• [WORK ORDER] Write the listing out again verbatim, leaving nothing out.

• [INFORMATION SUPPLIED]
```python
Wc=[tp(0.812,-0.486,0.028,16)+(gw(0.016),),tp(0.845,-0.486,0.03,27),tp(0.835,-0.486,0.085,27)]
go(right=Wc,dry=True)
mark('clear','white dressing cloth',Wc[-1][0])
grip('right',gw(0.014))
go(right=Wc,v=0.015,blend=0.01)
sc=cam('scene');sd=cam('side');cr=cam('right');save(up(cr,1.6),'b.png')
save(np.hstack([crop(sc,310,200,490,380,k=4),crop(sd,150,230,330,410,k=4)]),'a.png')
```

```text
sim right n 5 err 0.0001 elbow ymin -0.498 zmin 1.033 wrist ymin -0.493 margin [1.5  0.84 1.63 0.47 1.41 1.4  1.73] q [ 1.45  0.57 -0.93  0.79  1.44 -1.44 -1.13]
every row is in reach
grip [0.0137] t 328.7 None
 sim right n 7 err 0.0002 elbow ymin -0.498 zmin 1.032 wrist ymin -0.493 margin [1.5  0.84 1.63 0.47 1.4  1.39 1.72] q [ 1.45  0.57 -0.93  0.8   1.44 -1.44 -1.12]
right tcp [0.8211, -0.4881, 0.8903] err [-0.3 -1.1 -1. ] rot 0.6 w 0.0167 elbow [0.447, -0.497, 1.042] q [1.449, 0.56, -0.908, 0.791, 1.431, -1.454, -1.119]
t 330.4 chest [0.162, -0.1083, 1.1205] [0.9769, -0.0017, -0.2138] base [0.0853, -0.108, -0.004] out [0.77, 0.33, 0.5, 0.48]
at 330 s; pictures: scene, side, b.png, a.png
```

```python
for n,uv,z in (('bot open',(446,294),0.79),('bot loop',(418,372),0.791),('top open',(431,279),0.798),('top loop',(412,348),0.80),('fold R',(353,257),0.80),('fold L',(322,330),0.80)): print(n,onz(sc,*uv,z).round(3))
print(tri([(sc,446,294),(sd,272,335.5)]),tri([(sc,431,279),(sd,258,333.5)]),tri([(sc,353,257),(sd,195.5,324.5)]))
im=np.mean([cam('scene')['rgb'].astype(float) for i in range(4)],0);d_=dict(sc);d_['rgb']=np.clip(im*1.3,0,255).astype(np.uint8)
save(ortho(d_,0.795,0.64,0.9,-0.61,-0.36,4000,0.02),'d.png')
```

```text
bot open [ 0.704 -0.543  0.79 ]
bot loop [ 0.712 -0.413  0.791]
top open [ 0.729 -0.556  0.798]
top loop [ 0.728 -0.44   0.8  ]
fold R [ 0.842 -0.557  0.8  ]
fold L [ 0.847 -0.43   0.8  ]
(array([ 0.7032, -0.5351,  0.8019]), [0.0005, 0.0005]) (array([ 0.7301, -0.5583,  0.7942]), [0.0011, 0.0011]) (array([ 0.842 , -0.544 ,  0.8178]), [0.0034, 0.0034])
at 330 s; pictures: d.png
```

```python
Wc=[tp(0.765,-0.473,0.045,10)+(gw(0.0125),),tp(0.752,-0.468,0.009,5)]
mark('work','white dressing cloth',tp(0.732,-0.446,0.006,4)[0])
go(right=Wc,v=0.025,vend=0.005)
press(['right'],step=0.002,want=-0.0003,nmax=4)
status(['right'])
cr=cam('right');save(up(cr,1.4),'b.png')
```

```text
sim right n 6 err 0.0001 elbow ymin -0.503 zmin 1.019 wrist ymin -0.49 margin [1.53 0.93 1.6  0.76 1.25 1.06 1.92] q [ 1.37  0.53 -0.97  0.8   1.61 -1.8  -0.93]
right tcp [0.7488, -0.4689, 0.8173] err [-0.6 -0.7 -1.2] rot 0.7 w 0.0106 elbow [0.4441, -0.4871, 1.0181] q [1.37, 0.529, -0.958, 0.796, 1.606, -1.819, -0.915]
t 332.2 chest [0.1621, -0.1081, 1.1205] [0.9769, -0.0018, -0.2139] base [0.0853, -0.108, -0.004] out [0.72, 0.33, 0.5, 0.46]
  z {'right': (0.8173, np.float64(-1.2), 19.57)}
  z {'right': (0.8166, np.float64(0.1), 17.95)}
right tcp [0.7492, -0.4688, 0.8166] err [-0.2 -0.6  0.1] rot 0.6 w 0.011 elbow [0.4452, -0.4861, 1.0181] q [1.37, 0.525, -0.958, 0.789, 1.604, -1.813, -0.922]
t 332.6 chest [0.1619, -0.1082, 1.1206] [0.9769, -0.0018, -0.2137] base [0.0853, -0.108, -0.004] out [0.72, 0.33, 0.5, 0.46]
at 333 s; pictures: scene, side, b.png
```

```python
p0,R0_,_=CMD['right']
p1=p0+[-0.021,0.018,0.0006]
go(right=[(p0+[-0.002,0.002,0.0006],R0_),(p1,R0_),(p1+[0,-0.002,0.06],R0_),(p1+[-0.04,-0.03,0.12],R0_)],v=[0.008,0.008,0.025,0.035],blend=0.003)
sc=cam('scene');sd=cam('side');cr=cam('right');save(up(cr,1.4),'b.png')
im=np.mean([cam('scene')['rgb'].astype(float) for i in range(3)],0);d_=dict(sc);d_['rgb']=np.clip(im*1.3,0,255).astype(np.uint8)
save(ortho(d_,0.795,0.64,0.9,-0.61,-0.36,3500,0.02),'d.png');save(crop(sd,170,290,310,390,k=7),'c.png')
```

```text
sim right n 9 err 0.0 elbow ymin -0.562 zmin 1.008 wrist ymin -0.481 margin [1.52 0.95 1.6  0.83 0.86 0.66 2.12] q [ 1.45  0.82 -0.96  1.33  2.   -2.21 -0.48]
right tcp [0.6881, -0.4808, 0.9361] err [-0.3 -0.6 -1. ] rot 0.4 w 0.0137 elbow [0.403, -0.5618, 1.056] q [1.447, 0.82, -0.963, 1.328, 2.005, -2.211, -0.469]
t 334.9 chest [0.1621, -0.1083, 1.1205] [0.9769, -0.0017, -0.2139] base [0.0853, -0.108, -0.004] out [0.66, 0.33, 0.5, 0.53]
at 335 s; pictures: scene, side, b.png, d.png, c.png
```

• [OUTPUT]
```python
Wc=[tp(0.812,-0.486,0.028,16)+(gw(0.016),),tp(0.845,-0.486,0.03,27),tp(0.835,-0.486,0.085,27)]
go(right=Wc,dry=True)
mark('clear','white dressing cloth',Wc[-1][0])
grip('right',gw(0.014))
go(right=Wc,v=0.015,blend=0.01)
sc=cam('scene');sd=cam('side');cr=cam('right');save(up(cr,1.6),'b.png')
save(np.hstack([crop(sc,310,200,490,380,k=4),crop(sd,150,230,330,410,k=4)]),'a.png')
```

```text
sim right n 5 err 0.0001 elbow ymin -0.498 zmin 1.033 wrist ymin -0.493 margin [1.5  0.84 1.63 0.47 1.41 1.4  1.73] q [ 1.45  0.57 -0.93  0.79  1.44 -1.44 -1.13]
every row is in reach
grip [0.0137] t 328.7 None
 sim right n 7 err 0.0002 elbow ymin -0.498 zmin 1.032 wrist ymin -0.493 margin [1.5  0.84 1.63 0.47 1.4  1.39 1.72] q [ 1.45  0.57 -0.93  0.8   1.44 -1.44 -1.12]
right tcp [0.8211, -0.4881, 0.8903] err [-0.3 -1.1 -1. ] rot 0.6 w 0.0167 elbow [0.447, -0.497, 1.042] q [1.449, 0.56, -0.908, 0.791, 1.431, -1.454, -1.119]
t 330.4 chest [0.162, -0.1083, 1.1205] [0.9769, -0.0017, -0.2138] base [0.0853, -0.108, -0.004] out [0.77, 0.33, 0.5, 0.48]
at 330 s; pictures: scene, side, b.png, a.png
```

```python
for n,uv,z in (('bot open',(446,294),0.79),('bot loop',(418,372),0.791),('top open',(431,279),0.798),('top loop',(412,348),0.80),('fold R',(353,257),0.80),('fold L',(322,330),0.80)): print(n,onz(sc,*uv,z).round(3))
print(tri([(sc,446,294),(sd,272,335.5)]),tri([(sc,431,279),(sd,258,333.5)]),tri([(sc,353,257),(sd,195.5,324.5)]))
im=np.mean([cam('scene')['rgb'].astype(float) for i in range(4)],0);d_=dict(sc);d_['rgb']=np.clip(im*1.3,0,255).astype(np.uint8)
save(ortho(d_,0.795,0.64,0.9,-0.61,-0.36,4000,0.02),'d.png')
```

```text
bot open [ 0.704 -0.543  0.79 ]
bot loop [ 0.712 -0.413  0.791]
top open [ 0.729 -0.556  0.798]
top loop [ 0.728 -0.44   0.8  ]
fold R [ 0.842 -0.557  0.8  ]
fold L [ 0.847 -0.43   0.8  ]
(array([ 0.7032, -0.5351,  0.8019]), [0.0005, 0.0005]) (array([ 0.7301, -0.5583,  0.7942]), [0.0011, 0.0011]) (array([ 0.842 , -0.544 ,  0.8178]), [0.0034, 0.0034])
at 330 s; pictures: d.png
```

```python
Wc=[tp(0.765,-0.473,0.045,10)+(gw(0.0125),),tp(0.752,-0.468,0.009,5)]
mark('work','white dressing cloth',tp(0.732,-0.446,0.006,4)[0])
go(right=Wc,v=0.025,vend=0.005)
press(['right'],step=0.002,want=-0.0003,nmax=4)
status(['right'])
cr=cam('right');save(up(cr,1.4),'b.png')
```

```text
sim right n 6 err 0.0001 elbow ymin -0.503 zmin 1.019 wrist ymin -0.49 margin [1.53 0.93 1.6  0.76 1.25 1.06 1.92] q [ 1.37  0.53 -0.97  0.8   1.61 -1.8  -0.93]
right tcp [0.7488, -0.4689, 0.8173] err [-0.6 -0.7 -1.2] rot 0.7 w 0.0106 elbow [0.4441, -0.4871, 1.0181] q [1.37, 0.529, -0.958, 0.796, 1.606, -1.819, -0.915]
t 332.2 chest [0.1621, -0.1081, 1.1205] [0.9769, -0.0018, -0.2139] base [0.0853, -0.108, -0.004] out [0.72, 0.33, 0.5, 0.46]
  z {'right': (0.8173, np.float64(-1.2), 19.57)}
  z {'right': (0.8166, np.float64(0.1), 17.95)}
right tcp [0.7492, -0.4688, 0.8166] err [-0.2 -0.6  0.1] rot 0.6 w 0.011 elbow [0.4452, -0.4861, 1.0181] q [1.37, 0.525, -0.958, 0.789, 1.604, -1.813, -0.922]
t 332.6 chest [0.1619, -0.1082, 1.1206] [0.9769, -0.0018, -0.2137] base [0.0853, -0.108, -0.004] out [0.72, 0.33, 0.5, 0.46]
at 333 s; pictures: scene, side, b.png
```

```python
p0,R0_,_=CMD['right']
p1=p0+[-0.021,0.018,0.0006]
go(right=[(p0+[-0.002,0.002,0.0006],R0_),(p1,R0_),(p1+[0,-0.002,0.06],R0_),(p1+[-0.04,-0.03,0.12],R0_)],v=[0.008,0.008,0.025,0.035],blend=0.003)
sc=cam('scene');sd=cam('side');cr=cam('right');save(up(cr,1.4),'b.png')
im=np.mean([cam('scene')['rgb'].astype(float) for i in range(3)],0);d_=dict(sc);d_['rgb']=np.clip(im*1.3,0,255).astype(np.uint8)
save(ortho(d_,0.795,0.64,0.9,-0.61,-0.36,3500,0.02),'d.png');save(crop(sd,170,290,310,390,k=7),'c.png')
```

```text
sim right n 9 err 0.0 elbow ymin -0.562 zmin 1.008 wrist ymin -0.481 margin [1.52 0.95 1.6  0.83 0.86 0.66 2.12] q [ 1.45  0.82 -0.96  1.33  2.   -2.21 -0.48]
right tcp [0.6881, -0.4808, 0.9361] err [-0.3 -0.6 -1. ] rot 0.4 w 0.0137 elbow [0.403, -0.5618, 1.056] q [1.447, 0.82, -0.963, 1.328, 2.005, -2.211, -0.469]
t 334.9 chest [0.1621, -0.1083, 1.1205] [0.9769, -0.0017, -0.2139] base [0.0853, -0.108, -0.004] out [0.66, 0.33, 0.5, 0.53]
at 335 s; pictures: scene, side, b.png, d.png, c.png
```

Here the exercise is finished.